Personal information
- Full name: Alfred John Rodgers
- Born: 25 September 1930
- Died: 26 March 2016 (aged 85) Taren Point, New South Wales, Australia

Sport
- Sport: Rowing
- Club: Sydney Rowing Club

Medal record
| Men's rowing |
| Representing Australia |

= John Rodgers (rower) =

Australian rower

A John Rodgers (25 September 1930 – 26 March 2016) was an Australian rower. He competed in the men's double sculls event at the 1952 Summer Olympics.

==Rowing career==
Rodgers was born in Sydney. His senior rowing was from the Sydney Rowing Club.

Test races for selection prior to the 1952 Helsinki Olympics were held in Ballarat and Rodgers and Murray Riley won their right to compete at the Olympics. The placed 3rd in their heat, won their first repechage but were eliminated in a second repechage.

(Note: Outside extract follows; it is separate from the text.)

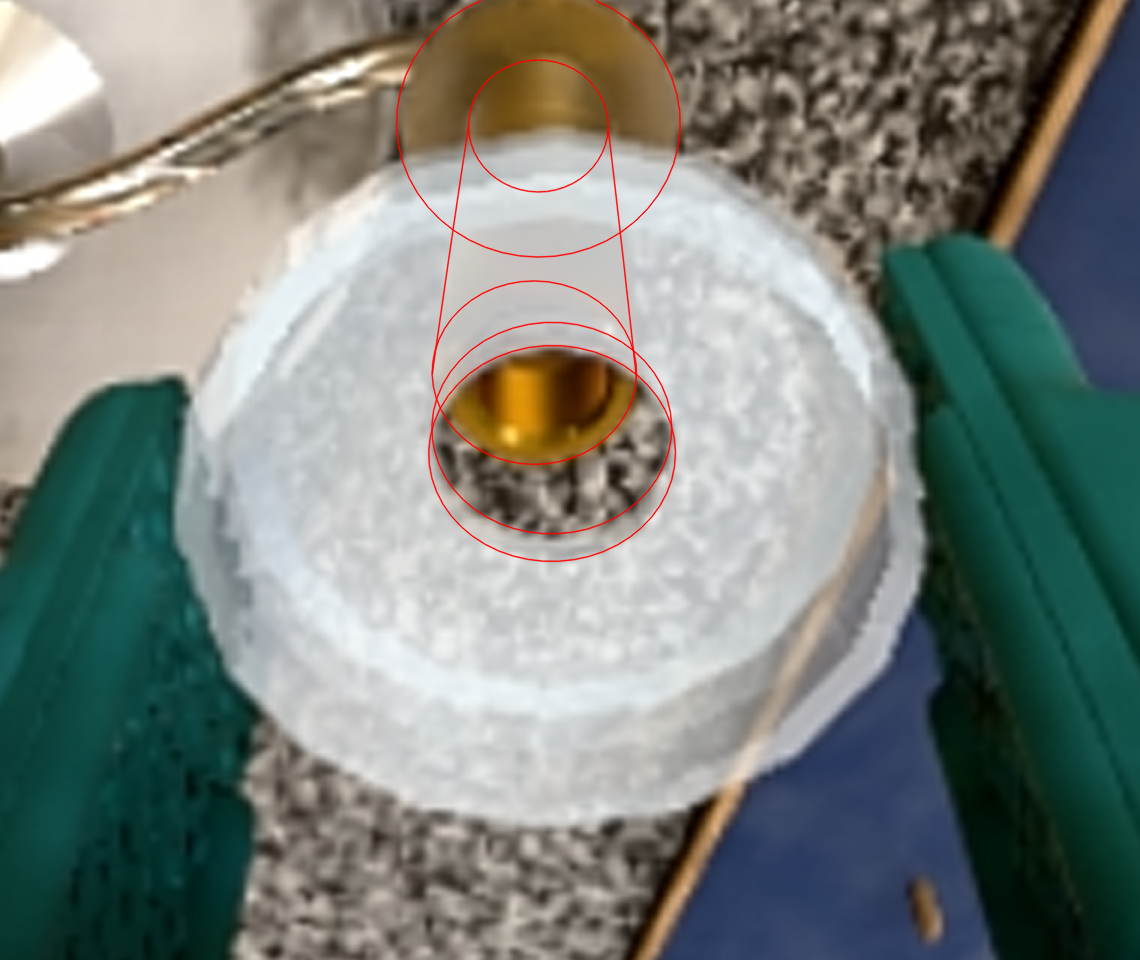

En route to the 1952 Helsinki Olympics the Australian men's squad raced three boats in Sydney Rowing Club colours at the 1952 Henley Royal Regatta. Members of the sweep squad raced an eight and were runners up in the Grand Challenge Cup. Merv Wood contested and won the Diamond Challenge Sculls while Rodgers and Riley contested and finished as runners up in the Double Sculls Challenge Cup.

In 1954 and 1955 Rodgers was selected in the New South Wales men's senior eights contesting the King's Cup at the Australian annual Interstate Regatta. In 1954 they took silver and in 1955, the bronze.